Eggplant salad
Eggplant Salad with Mayonnaise - A Classic Delicacy
Preparation time: 15 minutes
Baking time: 30 minutes
Total time: 45 minutes
Number of servings: 6-8
Who doesn't love a well-made eggplant salad? It's a classic dish, full of flavor and tradition, that can accompany any meal, from a weekend barbecue to an elegant dinner. Although the recipe is simple, each step is essential to achieve a creamy and delicious eggplant salad. Let's discover together how to prepare it!
Ingredients:
- 1 kg fresh eggplants
- 1 medium onion
- Salt, to taste
- 1-2 tablespoons balsamic vinegar (or to taste)
- 200 ml sunflower oil or olive oil
- 2 boiled eggs
- 1 raw egg
- A few drops of lemon
- Cherry tomatoes or slices of tomatoes, for decoration
Preparing the Eggplants:
1. Roasting the eggplants: Start by preheating the oven to 200°C. Wash the eggplants well, then prick them with a fork on the surface. This step is important as it helps release steam during roasting, preventing them from exploding. Place the eggplants on a baking tray and roast for about 30 minutes until they become tender and the skin chars slightly.

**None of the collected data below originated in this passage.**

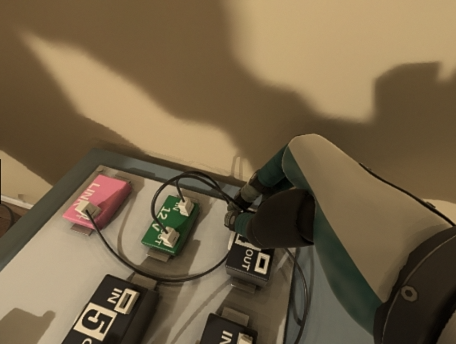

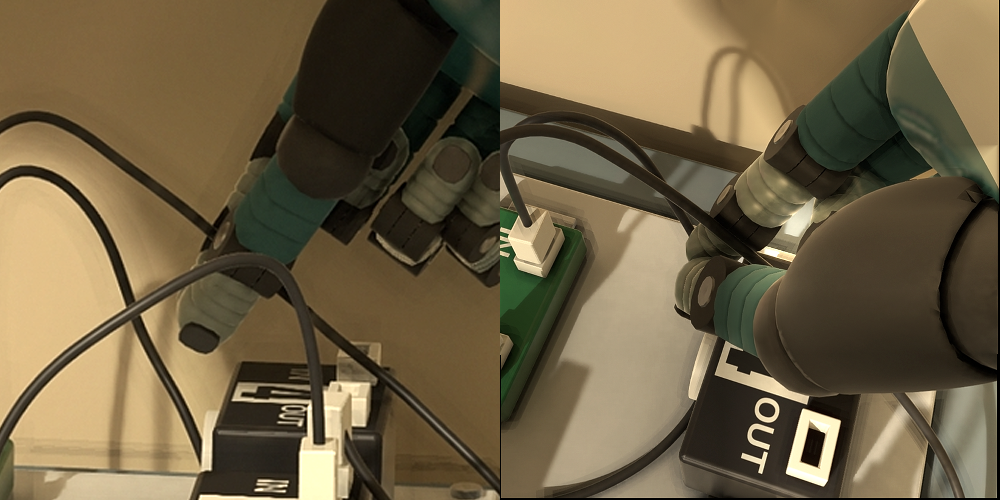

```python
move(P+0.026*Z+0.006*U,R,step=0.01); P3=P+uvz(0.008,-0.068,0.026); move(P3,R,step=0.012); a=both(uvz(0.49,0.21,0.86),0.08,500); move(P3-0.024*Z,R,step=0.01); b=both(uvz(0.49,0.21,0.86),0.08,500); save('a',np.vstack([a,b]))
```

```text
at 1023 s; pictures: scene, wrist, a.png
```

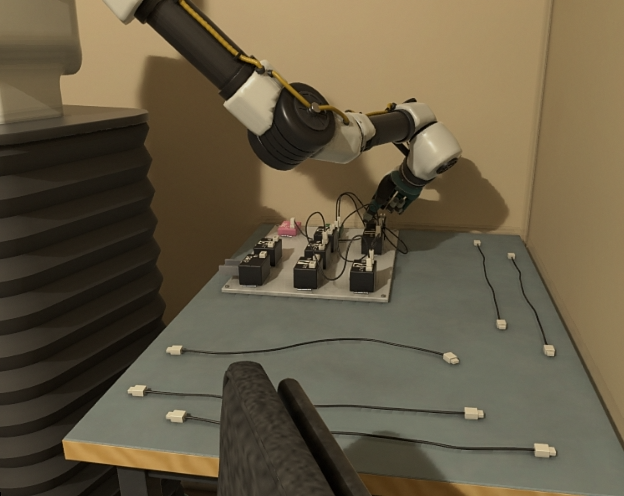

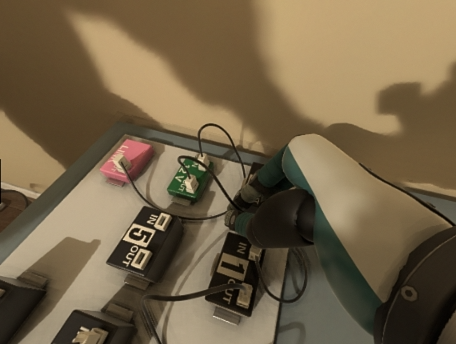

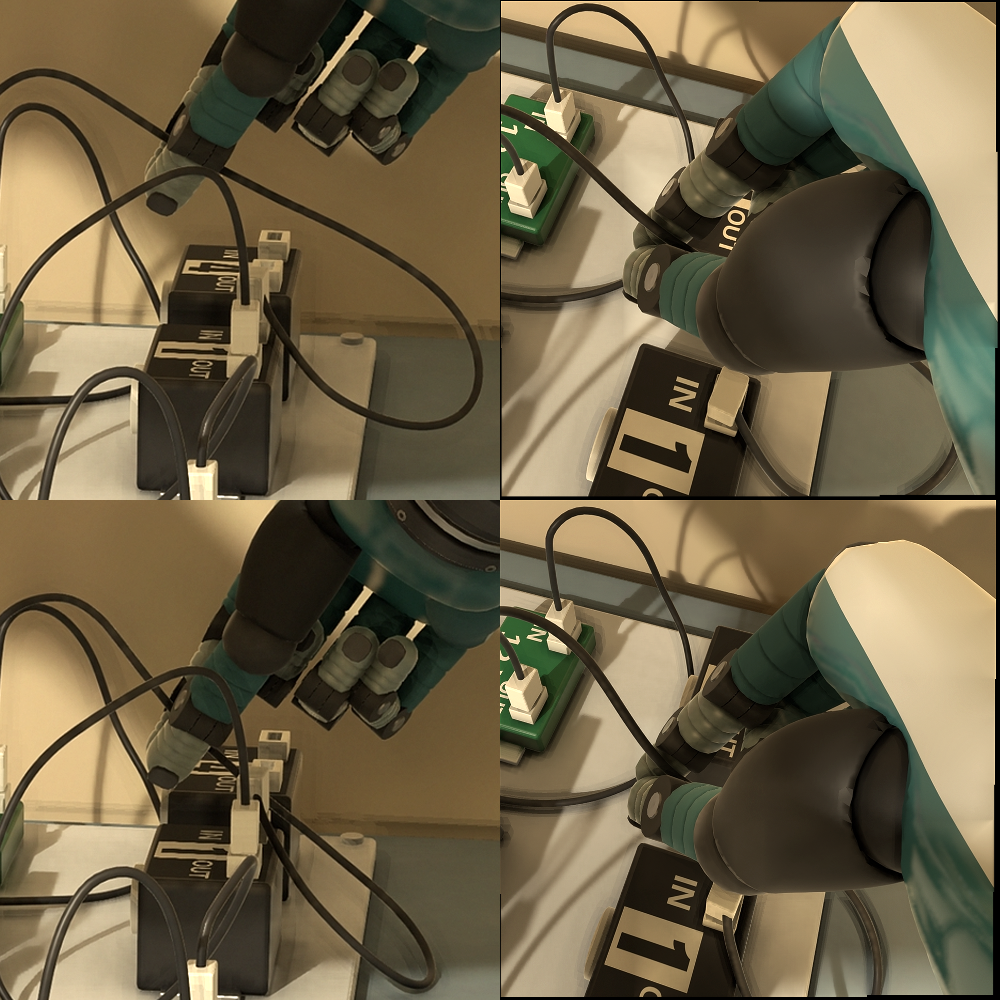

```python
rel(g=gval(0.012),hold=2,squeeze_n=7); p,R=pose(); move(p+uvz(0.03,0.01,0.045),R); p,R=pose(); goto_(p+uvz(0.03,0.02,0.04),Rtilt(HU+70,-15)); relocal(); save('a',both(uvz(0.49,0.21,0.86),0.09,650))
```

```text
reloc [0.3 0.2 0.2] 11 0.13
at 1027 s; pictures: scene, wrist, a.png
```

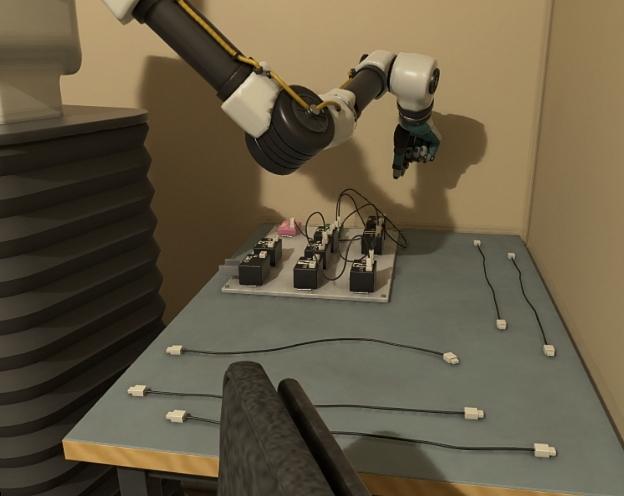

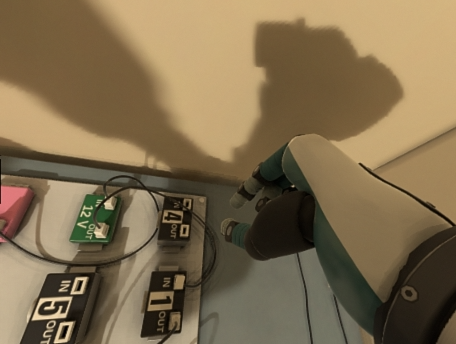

2. Cooling the eggplants: After the eggplants are roasted, take them out of the oven and let them cool slightly. Then, remove the skin, which should come off easily. Place the eggplant flesh in a bowl and let it drain for an hour. This step helps eliminate excess water, which is essential to avoid a watery salad.
Preparing the Mayonnaise:
3. Mayonnaise: In a blender or with a whisk, add the 2 boiled eggs and the raw egg. Blend well until you achieve a smooth paste. While continuing to blend, gradually add the oil, starting with a small amount. This process is crucial – if you add the oil too quickly, the mayonnaise may curdle. Add a few drops of lemon to give a fresh taste and improve the texture.
Mixing the Ingredients:
4. The onion: While the mayonnaise is ready, chop the onion as finely as possible. Mix the onion with salt and balsamic vinegar and let it sit for 10 minutes. This process enhances the onion's flavor and makes it less pungent.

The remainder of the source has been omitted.